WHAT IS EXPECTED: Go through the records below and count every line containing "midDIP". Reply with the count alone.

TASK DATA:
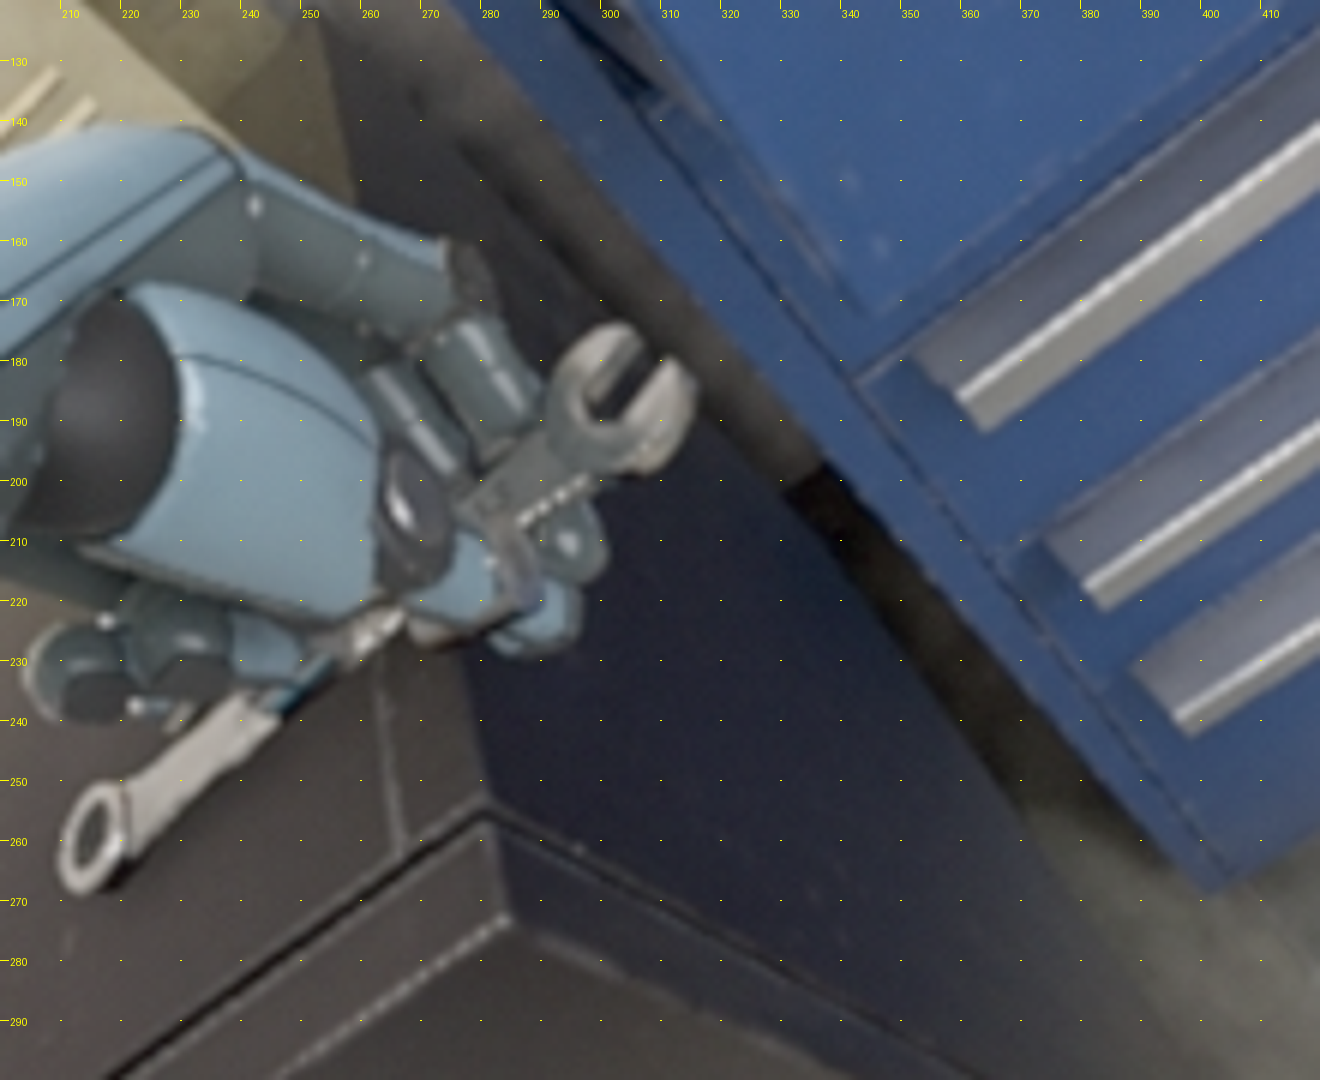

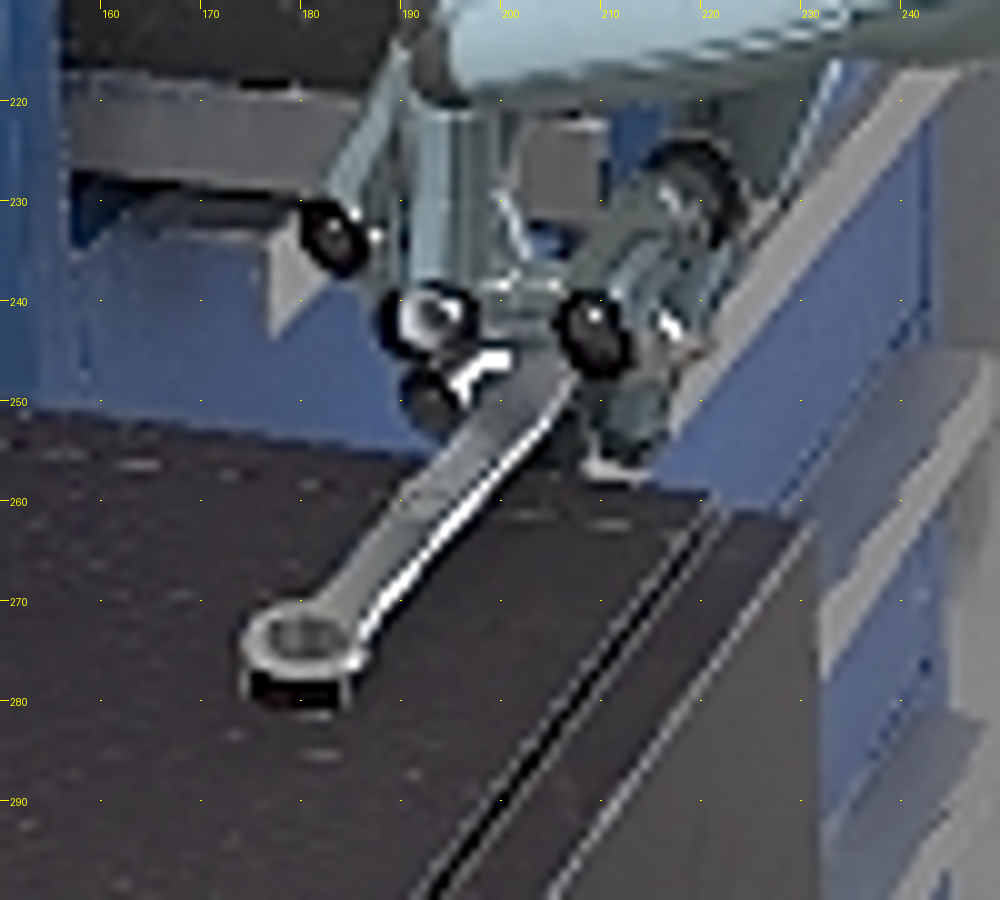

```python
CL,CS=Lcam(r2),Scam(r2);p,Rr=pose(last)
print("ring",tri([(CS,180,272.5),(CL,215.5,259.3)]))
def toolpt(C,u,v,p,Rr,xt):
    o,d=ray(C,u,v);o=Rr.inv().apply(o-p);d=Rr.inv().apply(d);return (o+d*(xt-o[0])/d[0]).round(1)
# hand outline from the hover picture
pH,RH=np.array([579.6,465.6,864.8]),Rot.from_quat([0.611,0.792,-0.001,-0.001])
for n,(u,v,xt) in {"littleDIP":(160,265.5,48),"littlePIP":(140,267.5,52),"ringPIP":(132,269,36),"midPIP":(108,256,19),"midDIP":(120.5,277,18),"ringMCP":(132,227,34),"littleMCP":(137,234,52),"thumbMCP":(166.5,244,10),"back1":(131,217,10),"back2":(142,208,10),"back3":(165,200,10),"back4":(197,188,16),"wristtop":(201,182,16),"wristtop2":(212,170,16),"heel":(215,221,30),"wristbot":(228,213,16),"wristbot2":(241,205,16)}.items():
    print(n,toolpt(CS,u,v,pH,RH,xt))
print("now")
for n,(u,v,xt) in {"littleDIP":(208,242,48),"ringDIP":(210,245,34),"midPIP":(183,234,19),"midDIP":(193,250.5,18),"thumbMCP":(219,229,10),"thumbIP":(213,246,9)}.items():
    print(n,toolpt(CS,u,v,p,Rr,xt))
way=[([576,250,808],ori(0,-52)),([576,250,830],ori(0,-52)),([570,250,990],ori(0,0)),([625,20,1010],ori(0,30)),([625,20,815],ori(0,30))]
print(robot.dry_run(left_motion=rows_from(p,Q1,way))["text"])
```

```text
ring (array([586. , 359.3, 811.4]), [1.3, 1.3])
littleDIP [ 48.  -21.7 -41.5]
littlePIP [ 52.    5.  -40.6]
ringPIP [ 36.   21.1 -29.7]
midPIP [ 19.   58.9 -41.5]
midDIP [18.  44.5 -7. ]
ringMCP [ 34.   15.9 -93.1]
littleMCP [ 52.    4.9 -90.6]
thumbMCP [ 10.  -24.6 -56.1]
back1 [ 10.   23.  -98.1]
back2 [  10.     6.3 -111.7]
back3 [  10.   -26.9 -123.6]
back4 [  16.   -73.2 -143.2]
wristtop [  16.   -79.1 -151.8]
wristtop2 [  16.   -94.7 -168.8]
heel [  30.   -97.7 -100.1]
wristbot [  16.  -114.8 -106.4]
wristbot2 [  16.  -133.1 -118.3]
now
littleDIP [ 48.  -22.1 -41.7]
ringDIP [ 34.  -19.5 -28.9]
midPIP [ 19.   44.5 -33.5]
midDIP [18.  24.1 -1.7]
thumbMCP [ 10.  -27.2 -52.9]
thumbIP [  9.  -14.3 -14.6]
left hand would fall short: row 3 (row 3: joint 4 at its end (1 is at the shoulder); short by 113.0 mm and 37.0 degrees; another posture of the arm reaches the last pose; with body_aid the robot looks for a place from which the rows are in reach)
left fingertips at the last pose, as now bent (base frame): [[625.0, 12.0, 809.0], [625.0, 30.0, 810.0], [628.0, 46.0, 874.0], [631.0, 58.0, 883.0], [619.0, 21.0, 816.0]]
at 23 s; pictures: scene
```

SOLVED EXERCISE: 4